The Influential Referee

We’ve described the prefrontal cortex as the managerial CEO and as the alert accidentpreventing railroad switch operator. But this remarkable brain system is even more versatile; it is also a subtle influencer. To offer one final analogy, consider the two brain responses as if they were two boxers, and the prefrontal cortex as a referee who hopes to influence the fight. The view that the prefrontal cortex plays a central role in inhibition suggests that the referee tips the fight by slugging one of the boxers himself. Or, alternatively, the referee gives a bit of extra latitude to one of the boxers, who exploits this advantage to knock out the other. As yet, we do not know for sure which image is a better metaphor for how inhibition is really carried out in the brain. However, this example shows how a function such as inhibition, which on the surface may appear centralized, could in fact be carried out in a more distributed way, involving close coordination between the prefrontal cortex and other areas of the brain engaged in performing a particular task.
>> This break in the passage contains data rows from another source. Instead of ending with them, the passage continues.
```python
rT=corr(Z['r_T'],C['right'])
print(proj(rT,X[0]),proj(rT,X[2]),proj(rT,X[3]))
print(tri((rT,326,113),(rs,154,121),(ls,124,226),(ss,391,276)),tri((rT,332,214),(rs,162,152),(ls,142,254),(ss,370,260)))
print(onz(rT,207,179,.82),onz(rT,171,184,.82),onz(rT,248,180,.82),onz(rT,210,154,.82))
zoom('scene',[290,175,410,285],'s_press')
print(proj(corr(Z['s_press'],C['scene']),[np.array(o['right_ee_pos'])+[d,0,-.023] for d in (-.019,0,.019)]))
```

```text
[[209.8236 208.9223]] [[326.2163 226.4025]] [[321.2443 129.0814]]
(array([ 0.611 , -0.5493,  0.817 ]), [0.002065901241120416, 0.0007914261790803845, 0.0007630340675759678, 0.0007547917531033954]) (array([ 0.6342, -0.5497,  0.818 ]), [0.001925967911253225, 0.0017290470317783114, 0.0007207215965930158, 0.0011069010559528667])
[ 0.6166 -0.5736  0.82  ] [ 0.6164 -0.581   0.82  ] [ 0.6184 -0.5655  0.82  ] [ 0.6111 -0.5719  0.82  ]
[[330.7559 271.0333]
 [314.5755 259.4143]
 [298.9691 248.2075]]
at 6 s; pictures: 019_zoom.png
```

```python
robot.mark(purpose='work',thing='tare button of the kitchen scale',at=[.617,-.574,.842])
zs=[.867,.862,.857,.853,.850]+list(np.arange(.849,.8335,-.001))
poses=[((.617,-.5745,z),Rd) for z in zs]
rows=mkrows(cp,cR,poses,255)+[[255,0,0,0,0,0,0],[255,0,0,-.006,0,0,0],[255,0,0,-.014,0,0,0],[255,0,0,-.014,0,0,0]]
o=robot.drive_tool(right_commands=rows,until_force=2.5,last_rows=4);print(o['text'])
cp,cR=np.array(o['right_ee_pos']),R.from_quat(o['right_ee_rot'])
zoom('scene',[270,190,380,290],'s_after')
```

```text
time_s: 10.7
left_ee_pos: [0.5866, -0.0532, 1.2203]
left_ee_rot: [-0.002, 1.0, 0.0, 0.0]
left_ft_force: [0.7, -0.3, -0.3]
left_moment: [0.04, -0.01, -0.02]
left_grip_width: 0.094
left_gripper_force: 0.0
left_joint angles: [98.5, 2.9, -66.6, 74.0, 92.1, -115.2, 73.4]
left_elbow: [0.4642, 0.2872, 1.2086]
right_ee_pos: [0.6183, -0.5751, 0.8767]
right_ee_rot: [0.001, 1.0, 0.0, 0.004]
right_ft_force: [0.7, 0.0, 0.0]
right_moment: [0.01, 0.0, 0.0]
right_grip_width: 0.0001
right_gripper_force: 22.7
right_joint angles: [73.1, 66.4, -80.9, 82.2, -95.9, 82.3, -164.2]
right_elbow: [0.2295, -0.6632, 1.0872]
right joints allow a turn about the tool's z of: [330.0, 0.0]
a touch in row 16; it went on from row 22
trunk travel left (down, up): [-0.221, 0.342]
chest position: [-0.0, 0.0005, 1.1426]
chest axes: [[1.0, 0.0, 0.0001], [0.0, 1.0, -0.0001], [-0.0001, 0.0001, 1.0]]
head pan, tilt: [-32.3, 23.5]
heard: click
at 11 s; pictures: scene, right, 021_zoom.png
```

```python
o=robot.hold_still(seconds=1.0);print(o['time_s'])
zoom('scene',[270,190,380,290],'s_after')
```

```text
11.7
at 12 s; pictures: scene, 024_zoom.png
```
While we have begun to gain insights into the brain mechanisms underlying inhibition and control, and how they can go awry because of injury or disease, we are not yet at a point where we can have a meaningful impact on these functions—either to enhance normal function or to repair damage. With deeper understanding however, and with the remarkable pace at which relevant technologies are developing, there is no question that we are moving toward this goal.